I blame Anthony Bourdain for this, actually. I had been watching a DVD of “No Reservations” earlier in the evening, and Bourdain had been disporting himself passionately all over Sicily, talking up the virtues of putting pleasure first and enjoying all that life has to offer. He was jumping off cliffs into the ocean, harvesting capers, eating spaghetti with sauce made by crushing sun-hot fresh tomatoes with bare hands. How could I, possessing a full refrigerator and mad skills in the kitchen, turn away a hungry (and amusing) person just because it was a school night?
I sauteed mushrooms in (quite a lot of) butter, and finished them with a little cream and white wine. I made a beautiful, golden half moon of a cheese omelette, spooned the mushrooms over the top, added two slices of buttered toast cut into triangles, and a glass of Pinot Grigio. It was 10:00 at night, my house smelled like mushrooms and butter and toast, and I was Living. If Bourdain had dropped by, hoop earring glinting with reflected porch light, I would have fed him, too.
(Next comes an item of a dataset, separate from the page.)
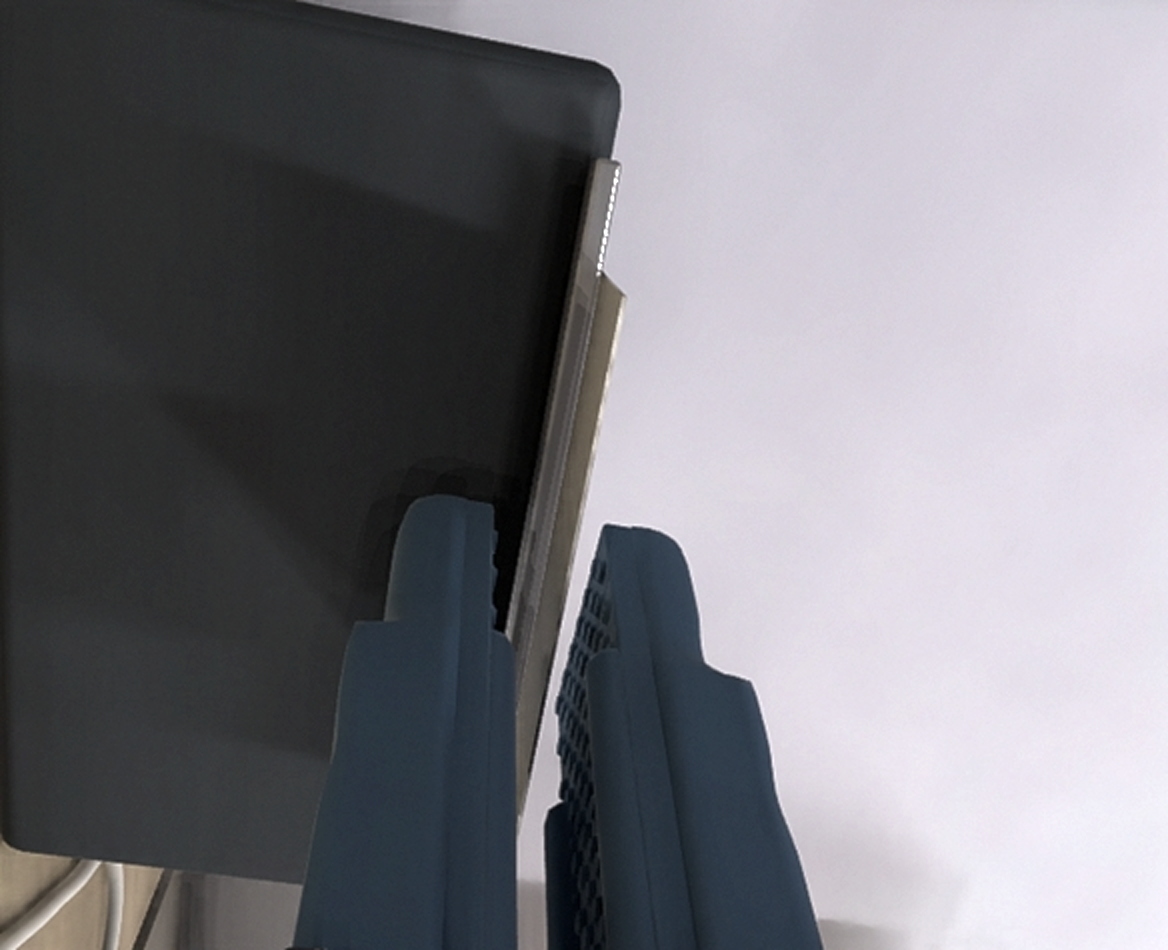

This morning, I was up at 7:00 preparing a second short-order meal, of sorts: a crockpot full of “New England Baked Beans” and two pitchers of authentic chocolate “frappes” for Sam to take to school as part of a presentation. I had approximately 20 minutes’ notice that I would be supplying Mr. Voigt’s fifth grade class with examples New England’s finest comestibles, but at least Sam was assigned the states of Massachusetts, where I lived for many years, and New York, where I live in my fantasies.
That is, until it was the morning after my Night of Living on the Edge. (I am aware, by the way, that there are people engaged in far riskier activities including firefighting, lion taming and preschool instruction, but I ask you to consider this situation from my point of view as a charter member of the Risk Aversion Society of North America).
I had intended to doctor the cans of Campbell’s Pork & Beans so that they would more closely resemble the baked beans served at Durgin Park, or by my grandmother in Rhode Island, but I didn’t even crack a bottle of Grade B maple syrup. I looked at the beans, decided that half of the kids wouldn’t eat them no matter what I did, put the lid on the pot and called it “good.” I made the relatively thin milkshakes served as “frappes” at Brigham’s (in my memories, anyway) knowing that there would be at least seven children, accustomed only to the styrofoam-like shakes served at McDonald’s, who would complain and make faces when the frappes hit their Dixie cups.
Tonight I will perform one final short order miracle. I used up the mushrooms, the cream and the wine I needed to cook tonight’s dinner during my burst of La Dolce Vita, and I will have to figure out what to do with my chicken breasts and rice. Perhaps, since this is entirely his fault (except for the beans and frappes) Mr. Bourdain will be kind enough to give me some idea about how to pull off one last culinary coup before I do my grocery shopping. I’ll be waiting.